Mrs. Smart tilted her nose a little higher.  “Mrs. Curry surprises me.  I suppose there can be some nobility in a woman of her class after all.”  She nodded, curtly.  “You may go ahead, and I hope this is a lesson to you all.”

“Yes’m,” the darker boy grinned.  “That’s what Mrs. Curry said.  ‘Everyone needs a lesson in manners and humility.’  Them were her very words.”    

“I believe my conversation with her had the effect I desired.  Tell her I said thank you.”

“We’ll tell her everything you said, Ma’am,” replied Hannibal.  “Every single word.”


The light was dimming and the rising moon was sailing towards the clouds by the time Mary Curry arrived in the family wagon to pick the boys up.  Her clear blue eyes scanned the trees, the carefully piled leaves, and the sack of windfall fruit propped up against the wall of Mrs. Smart’s little timber home.  She gave a nod of satisfaction.  “Looks good,” she announced.  “Did you tell her that I told you what to do?”

The boys nodded in unison.

“Great.  And did you do everything I told you to do?”

More nodding.

“Exactly as I told you to do it?”

“Yes, Ma.”  Jed grin grew wider.  “We did.  We planted them.  Hannibal made sure it was spelled right.”

Mrs. Curry started to chuckle, the mirth rolling around her petite frame, filling her pretty face with devilment.  “Good.  Maybe she’ll think twice before she insults this family again when the words ‘selfish witch’ come up, written in spring flowers.  I wonder how long it’ll take before anyone even tells her.”

“Won’t she see them for herself, Auntie Mary?” asked little Hannibal.
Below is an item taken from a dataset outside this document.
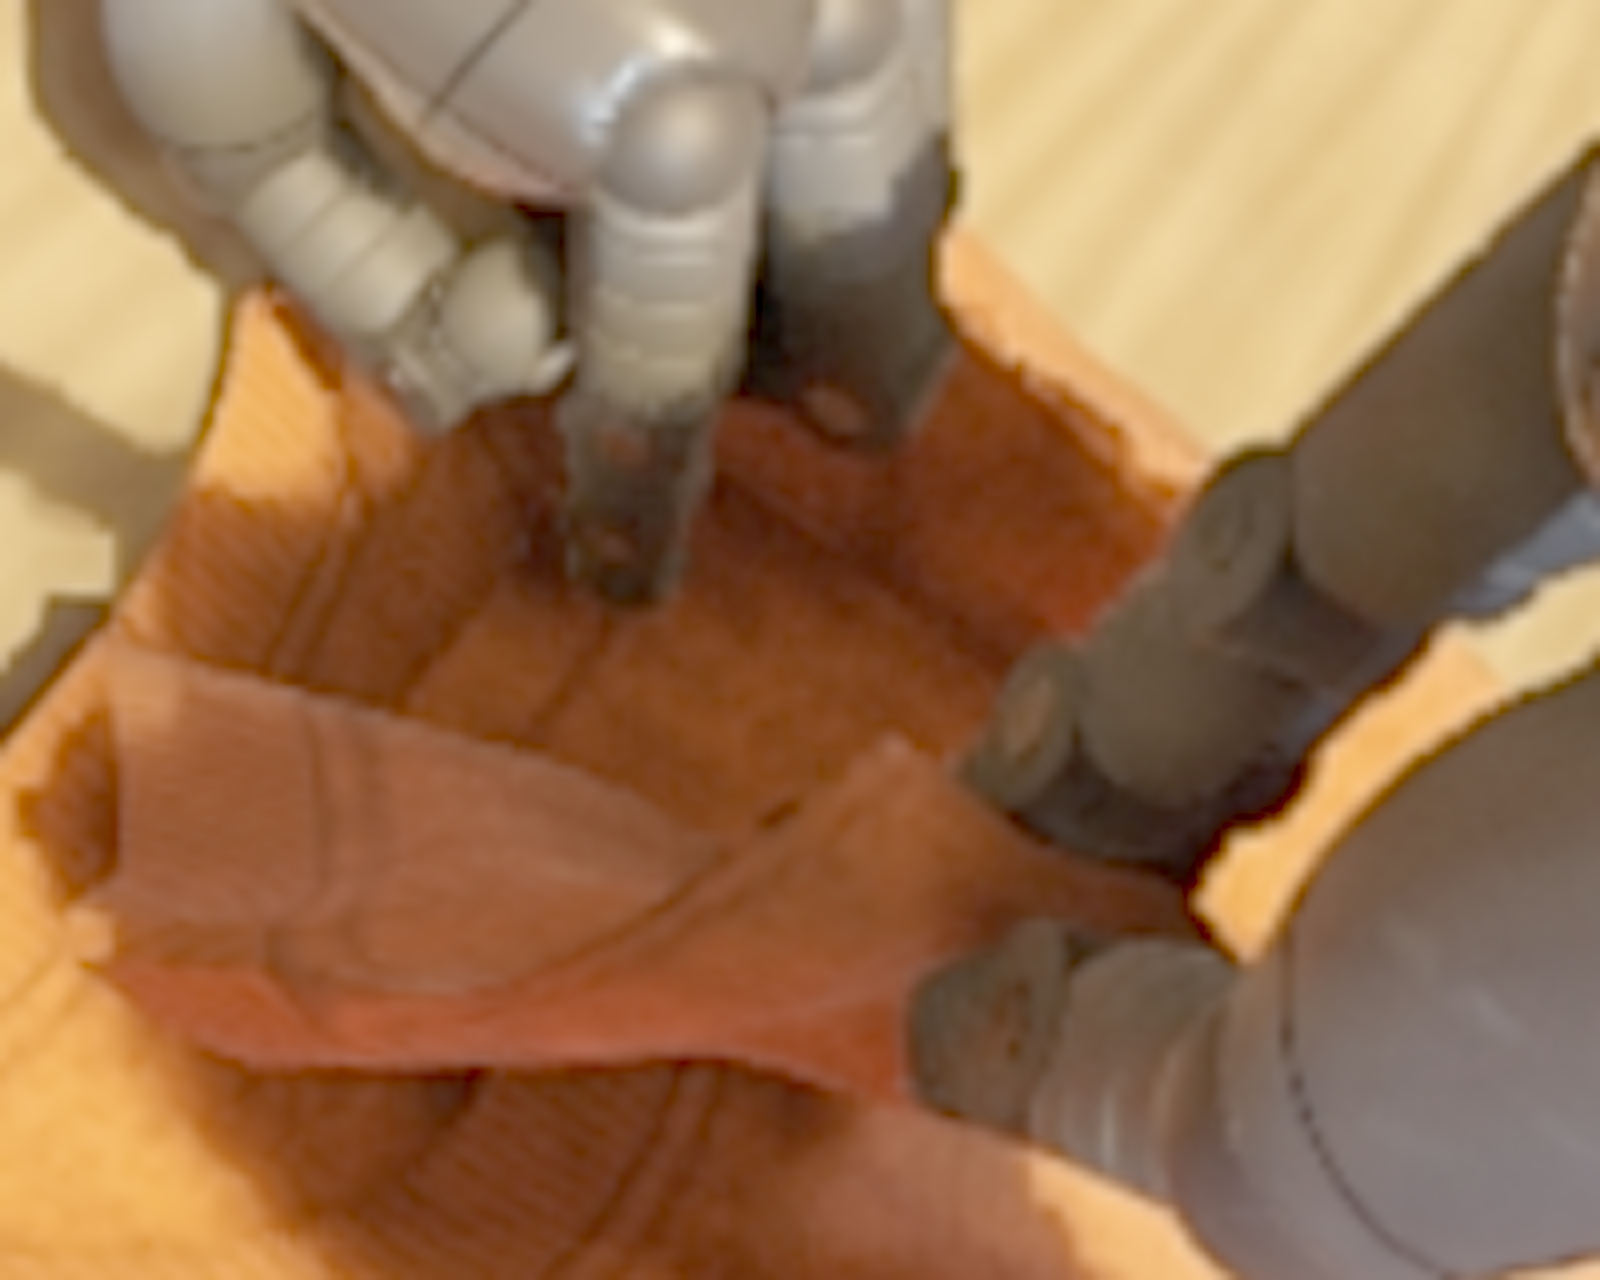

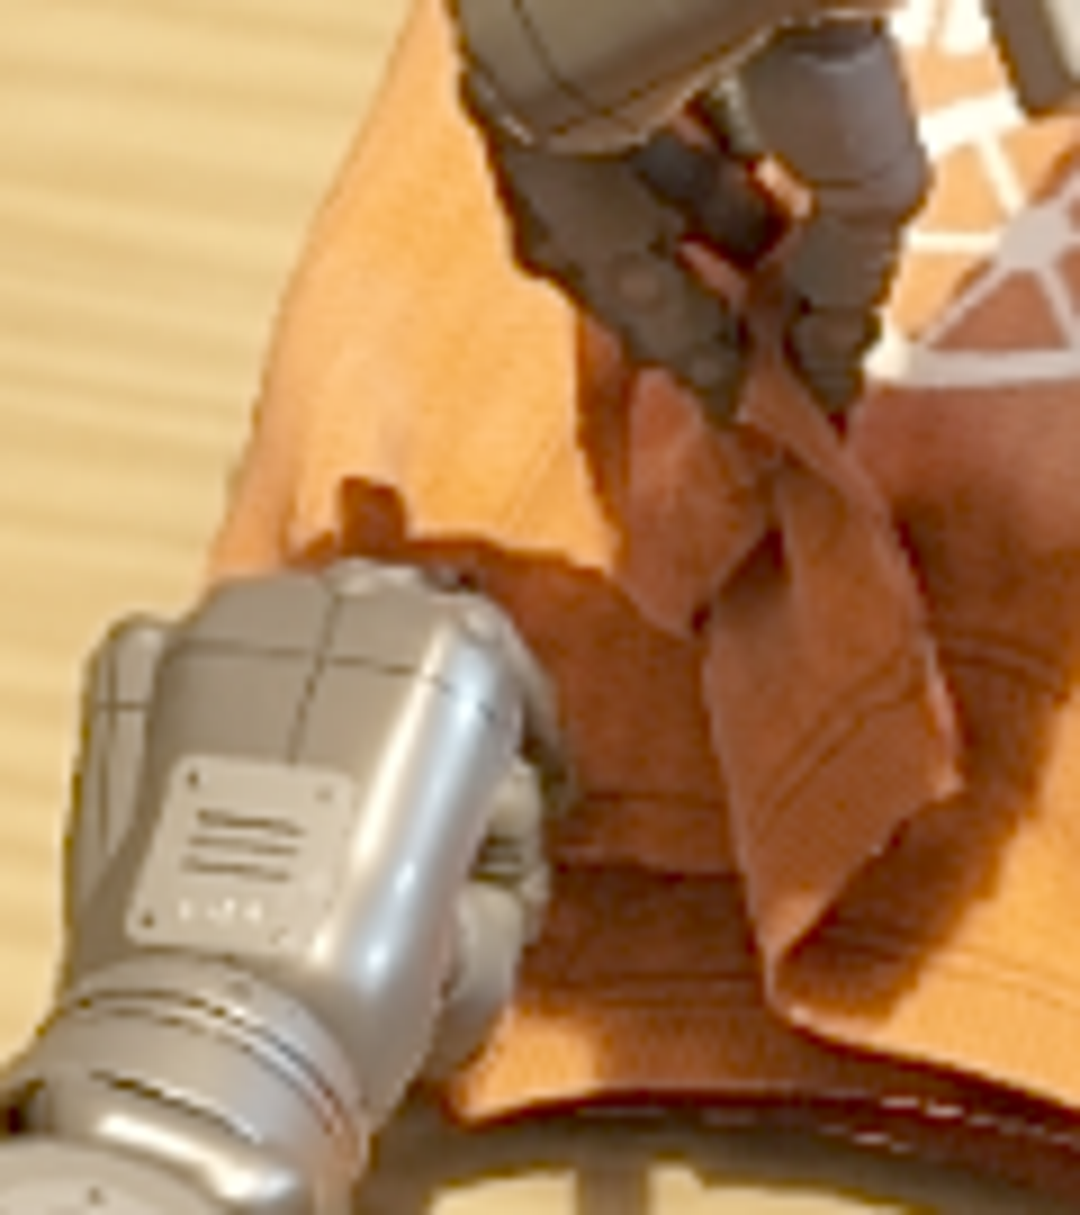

“She says she doesn’t go out after dark,” Mary Curry shrugged.  “You planted moonflowers, so they blossom in the moonbeams.  There won’t be much to see during the day.  She’ll only know if she has any friends.”  She watched the boys climb in the vehicle before giving the reins a shake to bid the horse into motion.  “I hope it’s there good and long before she finds out.  That’ll teach her to argue with an Irish woman.  Nobody blackens the name of my husband and child and walks away.  Nobody!”